Paris (AFP) – Le Premier ministre français François Bayrou a survécu jeudi à son premier vote de censure au Parlement après que la motion, présentée par l’opposition de gauche, n’ait pas réussi à gagner du terrain auprès de l’extrême droite.
Le défi à l’Assemblée nationale est intervenu après la déclaration de Bayrou cette semaine sur son programme politique gouvernemental, dans laquelle il a ouvert la porte à de nouvelles négociations sur une réforme des retraites en 2023 « sans tabou », mais a également déclaré que les déficits « excessifs » de la France devaient être réduits le budget de cette année.
Ce discours a suscité la condamnation de la plupart des partis d’opposition au Parlement où Bayrou – en fonction seulement depuis le mois dernier – est bien loin d’avoir la majorité absolue, ce qui rend son gouvernement très vulnérable à tout vote de censure qui, en cas de succès, l’obligerait à démissionner.
Jordan Bardella, le leader du Rassemblement national (RN) d’extrême droite, l’a qualifié de « paroles en l’air » d’un « homme de continuité sans âme ».
Mais les partisans de la motion de censure, présentée par le parti d’extrême gauche La France Insoumise (LFI), n’ont pas réussi à obtenir le soutien du RN.
« Nous ne pensons pas qu’un vote de censure doive être un gadget pour créer du buzz », a déclaré le député RN Jean-Philippe Tanguy avant le vote.
Le vice-président du RN, Sébastien Chenu, a ajouté avant le vote que son parti jugerait le gouvernement « non pas sur ses paroles, mais sur ses actes ».
Tanguy a toutefois prévenu que le RN pourrait encore se rallier à Bayrou sur son budget pour 2025, qui est en retard après le renversement du précédent gouvernement de Michel Barnier en raison de ses plans d’austérité.
L’annonce du budget du nouveau gouvernement constituerait un « moment de vérité », a déclaré Tanguy.
Le Premier ministre français s’engage à rouvrir les négociations sur la réforme des retraites dans un contexte de crise de la dette croissante
« Un autre chemin »
La quasi-certitude de la défaite à l’approche du vote n’a guère entamé la combativité de LFI.
« Monsieur le Premier ministre, les jours de mécontentement de votre gouvernement sont comptés », a déclaré le coordinateur de LFI Manuel Bompard au début du débat sur la motion de censure.
« Et quand il tombera, le monarque suivra », a-t-il déclaré, en référence au président Emmanuel Macron, qui a nommé le mois dernier Bayrou quatrième Premier ministre français d’ici un an.

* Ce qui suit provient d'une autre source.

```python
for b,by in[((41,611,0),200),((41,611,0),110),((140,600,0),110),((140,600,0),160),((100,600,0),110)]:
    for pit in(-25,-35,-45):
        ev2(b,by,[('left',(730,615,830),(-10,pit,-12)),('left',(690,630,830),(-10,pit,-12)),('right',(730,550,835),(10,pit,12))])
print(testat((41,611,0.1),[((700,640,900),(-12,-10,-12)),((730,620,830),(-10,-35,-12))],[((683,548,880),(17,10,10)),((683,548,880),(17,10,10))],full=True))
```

Bayrou, quant à lui, a accusé l’extrême gauche de tenter d’entraîner la France sur la voie des « luttes intestines ».
Le Premier ministre a salué la décision des socialistes de refuser le soutien à la motion LFI, bien qu’ils soient alliés avec LFI depuis les élections législatives de l’année dernière.
La défection des socialistes montre qu' »une autre voie vers la compréhension est en train de s’ouvrir », a déclaré Bayrou.
Le leader incendiaire de LFI, Jean-Luc Mélenchon, a déclaré jeudi soir que Bayrou « vient de marquer un point » grâce à « ceux qui dirigent aujourd’hui les socialistes et nous ont affaiblis ».
Mais il a nié que l’alliance de gauche du Nouveau Front populaire (NFP) se soit brisée malgré le refus des socialistes de soutenir le renversement de Bayrou.
De leur côté, les écologistes et les communistes, qui font tous deux partie du NFP, ont clairement fait savoir qu’ils comptaient poursuivre les discussions avec le gouvernement malgré leur vote en faveur de la motion.
Le vote de censure a obtenu le soutien de 131 députés, bien loin des 288 nécessaires pour être adopté.
La politique française a été plongée dans le chaos l’année dernière lorsque Macron a convoqué des élections pour sortir de l’impasse politique, mais le vote a ramené une Chambre basse désespérément divisée.
Macron a reconnu que sa décision de dissoudre l’Assemblée nationale avait conduit à des « divisions » et à une « instabilité ».
Les règles constitutionnelles signifient que de nouvelles élections législatives ne peuvent être convoquées avant juillet.